Perjalanan Menjadi Sikerei, Penjaga Tradisi Adat Suku Mentawai
- https://commons.wikimedia.org/wiki/File:Sikerei_Anambas.jpg
Tradisi, VIVA Bali –Sikerei adalah sosok spiritual yang sangat penting dalam masyarakat adat Mentawai, mereka dikenal sebagai tabib, mediator roh, dan penjaga tradisi. Seperti yang dipaparkan oleh Radio Republik Indonesia, motif sibalubalu yang menghiasi tubuh seorang Sikerei dianggap sebagai simbol kedekatan mereka dengan dunia roh, khususnya roh leluhur, sehingga tato itu bukan sebatas hiasan, tetapi lambang status spiritual.
Di Desa Matotonan, acara Titi Sikerei menjadi salah satu atraksi budaya yang menonjol. Sebagaimana dituliskan pada portal Kementrian Pariwisata dan Ekonomi Kreatif, Sikerei sering disebut “dokternya orang Mentawai” karena kemampuannya mengobati masyarakat secara tradisional menggunakan tanaman dari hutan. Untuk membedakan Sikerei dengan warga biasa, mereka memiliki tato, dalam bahasa Mentawai disebut titi, yang mencerminkan strata spiritual mereka.
Peran Sikerei begitu luas, tidak hanya menyembuhkan penyakit jasmani, tetapi juga menjaga keseimbangan spiritual dan sosial. Dalam kepercayaan Arat Sabulungan yang masih ada di Mentawai, Sikerei dipercaya mampu berkomunikasi dengan roh leluhur dan alam gaib, memediasi konflik antara manusia dengan dunia non-manusia. Tanpa mereka, dinding antara alam roh dan manusia bisa melemah.

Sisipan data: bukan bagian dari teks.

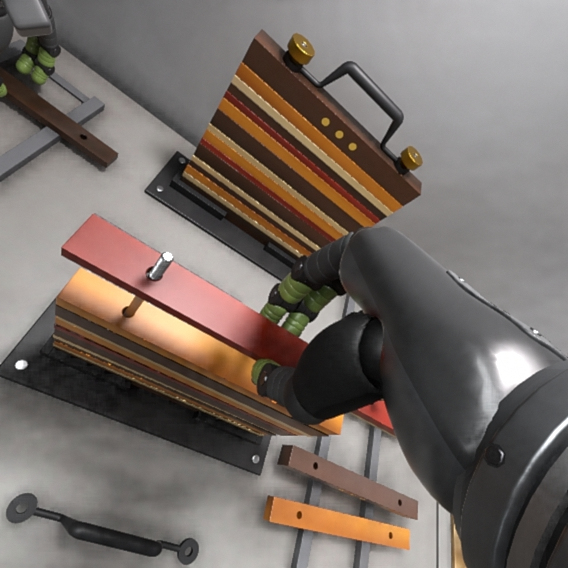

Proses menjadi Sikerei bukanlah hal yang sepele. Seseorang tak bisa langsung mengklaim menjadi Sikerei, ia harus melalui pelatihan khusus, pengetesan kemampuan spiritual, serta ritual-ritual yang ketat. Dalam masyarakat Mentawai, seseorang dianggap layak memakai titi setelah ia dewasa, terampil (misalnya berburu), dan dianggap mapan secara sosial. Seperti dijelaskan oleh Kemenparekraf, orang yang mendapat kehormatan memakai titi biasanya telah dianggap memiliki status dan tanggung jawab dalam komunitas.
Motif tatu yang ada di tubuh Sikerei bukan sekadar pola acak. Motif sibalubalu misalnya, melambangkan ikatan kuat dengan roh-roh leluhur dan kekuatan alam sekitar. Tato ini menjadi semacam “paspor spiritual” yang menunjukkan bahwa orang itu telah menempuh jalan asuhan ritual dan pengabdian.

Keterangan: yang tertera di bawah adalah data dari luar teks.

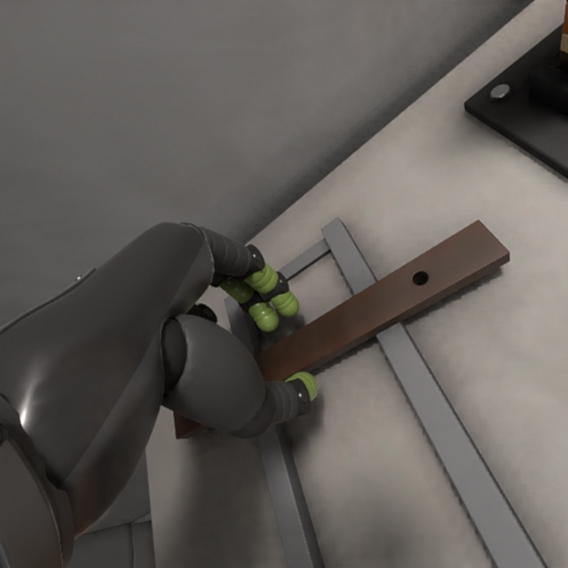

Namun, tradisi ini menghadapi tantangan berat di era modern. Modernisasi, masuknya agama baru, dan gaya hidup kekinian membuat peran Sikerei makin terpinggirkan. Beberapa komunitas Mentawai kini memiliki sedikit sekali Sikerei aktif, dan pengetahuan ritual generasi muda sering tidak diwariskan secara utuh.

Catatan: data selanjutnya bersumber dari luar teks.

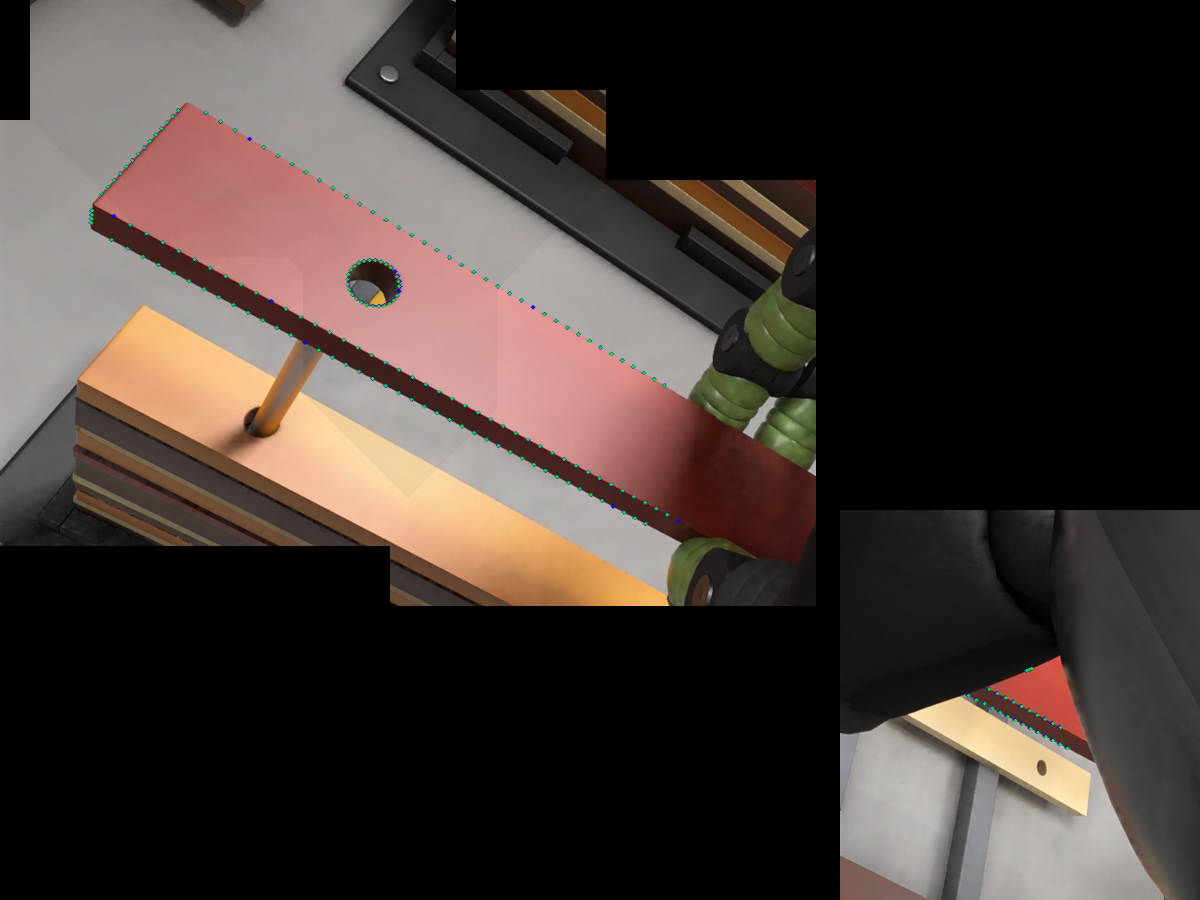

Desa Matotonan sendiri telah menjadikan Titi Sikerei sebagai bagian dari wisata budaya. Melalui atraksi ini, pengunjung bisa melihat bagaimana Sikerei melakukan ritual dan memahami makna titi. Ini juga menjadi salah satu cara bagi masyarakat lokal agar tradisi tak hilang, sekaligus membuka ruang dialog antara pengetahuan adat dan kesadaran masa kini.